The solution is used to compress the dynamic range of an audio signal in audio technology. An input audio signal with a wide intensity range is compressed to a prescribed intensity range when entering an audio dynamic range compressor. Excessively high audio signal intensity values at the input are reduced, while low audio signal intensity values are passed through the dynamic range compressor of the audio signal without limiting. The compressor of the dynamic range of the audio signal is made up of a temperature-variable resistor, preferably a filament.

Description

Audio dynamic range compressor

Field of technology

The invention relates to a compressor, which is generally used for sound signal processing, especially speech, the task of which is to reduce the dynamic range of the audio signal.

Current state of the art

Compression of the dynamic range of an audio signal is used in sound recording, sound processing in recording studios, during live performance, during radio broadcasting and in various telecommunications equipment (radio stations, some telephone devices, etc.). Compression is used both for the overall audio signal and separately for the audio signals of individual sources (musical instruments, singing, speech and others). The task of dynamic range compressors of an audio signal is to reduce, i.e. weaken high-level sounds, and to amplify low-level sounds, i.e. to dampen noisy and amplify quiet passages of the audio signal.

An audio dynamic range compressor works by adjusting the audio signal of the processed sound by changing the output volume of the processed sound depending on the input volume of the processed sound. If the input volume of the processed sound exceeds the set threshold, the level of the output processed sound in the audio signal is reduced in the set ratio, the so-called "ratio". Most well-known professional compressors of the dynamic range of the audio signal also allow you to set the speed or reaction time for exceeding the so-called "attack" threshold and speed, or the time to release the compression of the audio signal below the so-called "release" threshold after the volume of the processed sound has decreased again.

Compressors of the dynamic range of the audio signal can simultaneously process the entire frequency range of the audio signal, or part of it, or they can process it separately divided into several frequency bands, as is the case with the device according to document EP 2940863 Bl. Such compressors of the dynamic range of the audio signal are called multiband.

Currently, audio dynamic range compressors are commonly addressed, either with electronic analog elements or with digital signal processing (DSP).

They are typically implemented as a combination of two electronic circuits, in which one of the electronic circuits (controller) reacts to the values of the audio signal and the second electronic circuit (controlled) according to the response of the first electronic element affects the audio signal at the output of the compressor of the dynamic range of the audio signal.

The most common representatives of these pairs of electronic circuits are, as a control, a voltage or current converter of an audio signal to RMS ("Root Mean Square" - the effective value of the signal) and as a controlled voltage-controlled amplifier. Or a pair consisting of a sensor with a controlled light source and a photoresistor arranged to it, which, depending on the intensity of the light, changes the level of the audio signal by changing the electrical resistance.

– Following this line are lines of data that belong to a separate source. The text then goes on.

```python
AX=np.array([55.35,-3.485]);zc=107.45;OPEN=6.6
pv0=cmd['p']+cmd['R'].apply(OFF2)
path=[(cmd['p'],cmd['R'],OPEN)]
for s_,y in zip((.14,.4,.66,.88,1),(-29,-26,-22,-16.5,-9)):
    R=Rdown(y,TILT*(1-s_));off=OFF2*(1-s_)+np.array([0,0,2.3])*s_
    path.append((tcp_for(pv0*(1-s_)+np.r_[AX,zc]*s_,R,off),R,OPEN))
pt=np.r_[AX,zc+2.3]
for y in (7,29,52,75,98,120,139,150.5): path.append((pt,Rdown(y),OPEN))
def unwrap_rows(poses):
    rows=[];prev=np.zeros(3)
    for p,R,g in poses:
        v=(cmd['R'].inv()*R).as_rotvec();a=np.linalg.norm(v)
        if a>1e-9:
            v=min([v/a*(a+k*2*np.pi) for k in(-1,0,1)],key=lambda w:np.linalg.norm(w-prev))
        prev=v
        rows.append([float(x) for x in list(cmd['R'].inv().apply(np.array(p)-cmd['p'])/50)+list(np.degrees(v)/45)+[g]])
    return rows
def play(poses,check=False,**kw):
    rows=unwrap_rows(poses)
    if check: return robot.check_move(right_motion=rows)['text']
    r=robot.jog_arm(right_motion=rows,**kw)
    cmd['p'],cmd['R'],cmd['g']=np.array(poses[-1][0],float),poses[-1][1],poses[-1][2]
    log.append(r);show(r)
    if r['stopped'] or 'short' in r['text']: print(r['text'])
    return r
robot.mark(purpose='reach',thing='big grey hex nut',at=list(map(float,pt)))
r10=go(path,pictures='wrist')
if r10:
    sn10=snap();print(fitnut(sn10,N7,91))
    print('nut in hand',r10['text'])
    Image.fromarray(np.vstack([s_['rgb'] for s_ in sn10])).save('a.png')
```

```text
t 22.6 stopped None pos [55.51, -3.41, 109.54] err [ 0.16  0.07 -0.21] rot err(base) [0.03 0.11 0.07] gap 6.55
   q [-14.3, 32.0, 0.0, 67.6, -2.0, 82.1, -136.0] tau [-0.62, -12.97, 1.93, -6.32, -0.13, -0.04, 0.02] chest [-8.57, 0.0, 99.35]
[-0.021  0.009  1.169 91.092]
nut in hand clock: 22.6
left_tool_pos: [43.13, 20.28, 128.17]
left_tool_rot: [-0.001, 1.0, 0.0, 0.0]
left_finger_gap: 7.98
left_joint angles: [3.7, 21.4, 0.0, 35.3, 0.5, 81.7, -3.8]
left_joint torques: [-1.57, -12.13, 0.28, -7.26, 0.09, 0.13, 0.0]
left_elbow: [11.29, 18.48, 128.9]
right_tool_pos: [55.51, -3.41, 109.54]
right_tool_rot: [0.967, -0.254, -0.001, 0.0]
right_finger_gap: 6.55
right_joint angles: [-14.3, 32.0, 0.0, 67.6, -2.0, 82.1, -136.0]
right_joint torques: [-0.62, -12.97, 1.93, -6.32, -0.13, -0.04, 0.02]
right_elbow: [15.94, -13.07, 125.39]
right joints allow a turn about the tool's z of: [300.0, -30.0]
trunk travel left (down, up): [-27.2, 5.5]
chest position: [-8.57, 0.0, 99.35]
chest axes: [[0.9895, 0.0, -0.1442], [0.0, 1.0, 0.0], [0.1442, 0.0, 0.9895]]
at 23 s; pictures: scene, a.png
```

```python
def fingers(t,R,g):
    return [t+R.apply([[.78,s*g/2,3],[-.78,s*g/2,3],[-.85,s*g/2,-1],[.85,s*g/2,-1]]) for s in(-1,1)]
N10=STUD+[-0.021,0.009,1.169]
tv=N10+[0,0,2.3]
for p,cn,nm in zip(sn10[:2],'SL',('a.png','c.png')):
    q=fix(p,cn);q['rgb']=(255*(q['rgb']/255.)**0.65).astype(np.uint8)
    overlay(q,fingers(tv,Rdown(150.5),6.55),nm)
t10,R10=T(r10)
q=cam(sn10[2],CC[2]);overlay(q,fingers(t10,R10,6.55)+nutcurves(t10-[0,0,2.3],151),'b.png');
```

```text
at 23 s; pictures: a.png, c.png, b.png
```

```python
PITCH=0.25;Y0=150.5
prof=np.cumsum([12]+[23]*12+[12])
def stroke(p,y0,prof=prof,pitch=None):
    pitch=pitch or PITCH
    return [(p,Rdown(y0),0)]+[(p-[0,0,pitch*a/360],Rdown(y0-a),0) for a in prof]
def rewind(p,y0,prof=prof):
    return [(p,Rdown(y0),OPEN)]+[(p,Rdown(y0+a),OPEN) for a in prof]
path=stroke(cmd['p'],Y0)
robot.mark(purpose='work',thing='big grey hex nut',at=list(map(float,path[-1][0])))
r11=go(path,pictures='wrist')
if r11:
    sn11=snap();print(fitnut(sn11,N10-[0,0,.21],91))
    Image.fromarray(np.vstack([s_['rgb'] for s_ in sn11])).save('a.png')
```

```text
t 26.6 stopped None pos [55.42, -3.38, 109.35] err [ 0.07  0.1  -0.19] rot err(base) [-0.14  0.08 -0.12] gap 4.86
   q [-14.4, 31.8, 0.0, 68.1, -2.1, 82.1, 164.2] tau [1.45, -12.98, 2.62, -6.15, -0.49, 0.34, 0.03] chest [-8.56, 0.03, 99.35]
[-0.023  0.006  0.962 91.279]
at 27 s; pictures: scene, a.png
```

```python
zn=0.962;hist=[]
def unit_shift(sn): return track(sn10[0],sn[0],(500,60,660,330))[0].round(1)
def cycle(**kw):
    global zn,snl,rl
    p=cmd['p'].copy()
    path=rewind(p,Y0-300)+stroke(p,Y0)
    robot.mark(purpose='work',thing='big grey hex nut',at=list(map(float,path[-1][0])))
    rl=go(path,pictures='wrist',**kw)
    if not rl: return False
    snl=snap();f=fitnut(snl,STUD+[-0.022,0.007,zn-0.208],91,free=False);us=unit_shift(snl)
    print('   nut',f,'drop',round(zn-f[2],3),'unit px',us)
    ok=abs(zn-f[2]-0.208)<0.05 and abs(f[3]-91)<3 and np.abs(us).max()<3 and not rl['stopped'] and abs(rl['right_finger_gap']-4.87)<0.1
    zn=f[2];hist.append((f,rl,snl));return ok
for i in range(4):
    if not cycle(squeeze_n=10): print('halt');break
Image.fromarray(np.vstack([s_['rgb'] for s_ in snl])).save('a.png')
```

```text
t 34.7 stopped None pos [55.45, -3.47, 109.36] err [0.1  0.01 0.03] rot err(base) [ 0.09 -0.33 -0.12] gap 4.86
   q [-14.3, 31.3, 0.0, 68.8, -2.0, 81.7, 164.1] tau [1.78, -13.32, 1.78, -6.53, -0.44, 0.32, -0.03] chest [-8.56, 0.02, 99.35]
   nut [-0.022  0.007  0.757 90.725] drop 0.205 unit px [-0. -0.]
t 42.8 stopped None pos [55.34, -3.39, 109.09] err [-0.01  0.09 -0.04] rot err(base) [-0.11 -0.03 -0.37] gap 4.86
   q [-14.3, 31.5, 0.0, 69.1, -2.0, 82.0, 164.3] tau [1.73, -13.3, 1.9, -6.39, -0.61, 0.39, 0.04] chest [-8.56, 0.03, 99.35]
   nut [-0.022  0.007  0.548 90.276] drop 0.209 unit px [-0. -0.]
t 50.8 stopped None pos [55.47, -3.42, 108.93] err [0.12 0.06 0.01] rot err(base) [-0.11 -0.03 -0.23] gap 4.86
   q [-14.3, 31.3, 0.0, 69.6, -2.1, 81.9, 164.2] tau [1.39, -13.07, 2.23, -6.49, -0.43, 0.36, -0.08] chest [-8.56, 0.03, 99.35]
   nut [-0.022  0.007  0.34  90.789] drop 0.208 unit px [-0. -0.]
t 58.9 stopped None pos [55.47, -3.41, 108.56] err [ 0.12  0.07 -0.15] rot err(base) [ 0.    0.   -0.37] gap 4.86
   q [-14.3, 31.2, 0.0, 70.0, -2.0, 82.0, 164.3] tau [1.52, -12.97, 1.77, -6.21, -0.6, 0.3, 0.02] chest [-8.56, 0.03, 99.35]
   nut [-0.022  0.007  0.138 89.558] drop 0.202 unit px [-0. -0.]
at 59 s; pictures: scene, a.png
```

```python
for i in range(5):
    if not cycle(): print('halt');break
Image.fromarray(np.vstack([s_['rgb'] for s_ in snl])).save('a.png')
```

Standard compressors of the dynamic range of an audio signal typically use a so-called VCA (voltage controlled amplifier) as an action element, a voltage-controlled amplifier, see Fig. 1. The control voltage for the amplifier is typically obtained from an RMS converter, which converts the effective value of the audio signal voltage to a direct current voltage. This voltage is then adjusted to achieve the required dynamic properties (threshold, ratio, attack, decay) of the dynamic range compressor of the audio signal.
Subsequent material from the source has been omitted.